During the 1970s, high school students began to take part. It grew during the 1980s and was extremely popular in the 1990s. Short-term missions have had different meanings based on the people taking part. Some make it about looking for possible long-term missionaries and helping those who are already involved, where others focus on the spiritual path and growth while helping others. The idea that they are about serving others and growing in faith became the more popular reason to go on a mission trip. More than 2 million Americans participate in these trips yearly. These trips act as a way for numerous people to help the less fortunate. While they are a way to grow spiritually, these trips also act as community service projects.

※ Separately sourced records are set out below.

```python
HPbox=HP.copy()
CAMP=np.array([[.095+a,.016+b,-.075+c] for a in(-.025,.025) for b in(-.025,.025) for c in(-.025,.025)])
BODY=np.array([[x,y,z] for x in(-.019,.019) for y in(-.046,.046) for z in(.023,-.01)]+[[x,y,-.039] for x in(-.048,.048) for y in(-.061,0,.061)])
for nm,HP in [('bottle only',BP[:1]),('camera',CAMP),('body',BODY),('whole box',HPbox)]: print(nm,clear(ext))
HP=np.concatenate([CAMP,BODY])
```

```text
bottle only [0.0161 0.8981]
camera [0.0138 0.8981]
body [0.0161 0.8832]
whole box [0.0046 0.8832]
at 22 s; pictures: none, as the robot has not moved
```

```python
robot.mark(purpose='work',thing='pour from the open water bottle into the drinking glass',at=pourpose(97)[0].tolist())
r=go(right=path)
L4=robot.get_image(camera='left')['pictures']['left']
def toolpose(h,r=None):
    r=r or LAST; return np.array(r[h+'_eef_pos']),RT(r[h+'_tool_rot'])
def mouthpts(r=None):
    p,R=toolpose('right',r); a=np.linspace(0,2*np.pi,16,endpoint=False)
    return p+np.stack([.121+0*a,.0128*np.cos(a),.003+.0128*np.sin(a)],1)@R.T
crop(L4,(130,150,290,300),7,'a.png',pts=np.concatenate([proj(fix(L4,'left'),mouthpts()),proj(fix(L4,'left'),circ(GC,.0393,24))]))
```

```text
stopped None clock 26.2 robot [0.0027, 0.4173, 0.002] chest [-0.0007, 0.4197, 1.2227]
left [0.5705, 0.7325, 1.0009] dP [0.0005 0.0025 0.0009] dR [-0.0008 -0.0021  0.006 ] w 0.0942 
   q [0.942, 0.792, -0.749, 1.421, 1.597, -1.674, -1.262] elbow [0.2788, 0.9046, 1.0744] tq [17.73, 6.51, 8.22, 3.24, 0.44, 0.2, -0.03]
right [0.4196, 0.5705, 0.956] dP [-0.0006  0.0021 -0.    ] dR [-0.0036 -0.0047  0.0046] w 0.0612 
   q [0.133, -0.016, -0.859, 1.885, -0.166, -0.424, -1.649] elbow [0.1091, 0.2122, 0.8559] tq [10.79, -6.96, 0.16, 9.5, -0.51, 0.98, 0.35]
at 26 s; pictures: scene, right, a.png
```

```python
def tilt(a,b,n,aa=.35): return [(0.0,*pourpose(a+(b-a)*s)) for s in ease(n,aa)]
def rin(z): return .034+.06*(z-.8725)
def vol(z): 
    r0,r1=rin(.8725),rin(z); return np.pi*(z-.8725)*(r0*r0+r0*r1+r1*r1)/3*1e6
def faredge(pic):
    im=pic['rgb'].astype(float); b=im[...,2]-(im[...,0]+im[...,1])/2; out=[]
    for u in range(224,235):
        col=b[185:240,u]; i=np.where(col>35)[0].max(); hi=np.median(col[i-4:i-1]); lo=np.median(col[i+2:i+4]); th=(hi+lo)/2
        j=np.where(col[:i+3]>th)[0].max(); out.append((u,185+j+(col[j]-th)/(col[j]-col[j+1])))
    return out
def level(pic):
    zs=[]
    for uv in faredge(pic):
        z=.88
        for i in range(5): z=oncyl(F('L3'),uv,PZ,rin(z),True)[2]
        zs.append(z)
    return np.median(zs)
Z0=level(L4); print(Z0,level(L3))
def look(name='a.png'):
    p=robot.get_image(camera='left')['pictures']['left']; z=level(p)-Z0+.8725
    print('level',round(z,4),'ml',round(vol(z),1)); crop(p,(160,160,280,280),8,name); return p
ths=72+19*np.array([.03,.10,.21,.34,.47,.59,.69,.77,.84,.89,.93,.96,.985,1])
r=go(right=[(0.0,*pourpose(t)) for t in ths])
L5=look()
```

Generally, missionaries have been people sent to spread their religious faith, usually among the people of another country or region in which that faith is not widely practiced. In the past 50 years, churches have moved toward mobilizing young people for short-term trips.

There are independent STMs organizations as well as denominations and individual churches that facilitate these trips all over the world. Many individuals going on short-term mission trips raise partial or full support from family and friends to help pay for their trip. Costs include not only travel, food and lodging but often associated project expenses as well. In recent years, a number of services have been established to help individuals raise support for their short-term mission trips using online email and social media tools.

==Statistics==
- $45 billion has been given to mission trips
- 400,000 foreign missionaries
- 5.5 million full-time Christian workers
- Only 10% of international students are reached by ministries when in the US
- 2.2 billion Christians world-wide

==Criticisms==
There has been attention paid to the shift in the form of modern short-term missionary work, which takes shape in the conflation of spiritualism with contemporary military metaphors and practices. Missionary work as spiritual warfare is the latest iteration in a long-standing relationship between Christian missions and militarization. Spiritual warriors are aggressive prayer intercessors who can pray openly in public spaces with a goal of imposing change onto another party or group. The fact that the intensification of militarization in recent years has extended to the missionary practices of some charismatic Christians does not mean that all missions, short-term or otherwise, need be implicated. But contemporary military metaphors and practices as a generative force animating the sphere of Christian spiritualism are becoming more and more notable as social militarization of everyday life increases; religion studies scholar Elizabeth A. McAlister argues they should be questioned in the context of efforts to spread a particular religious faith.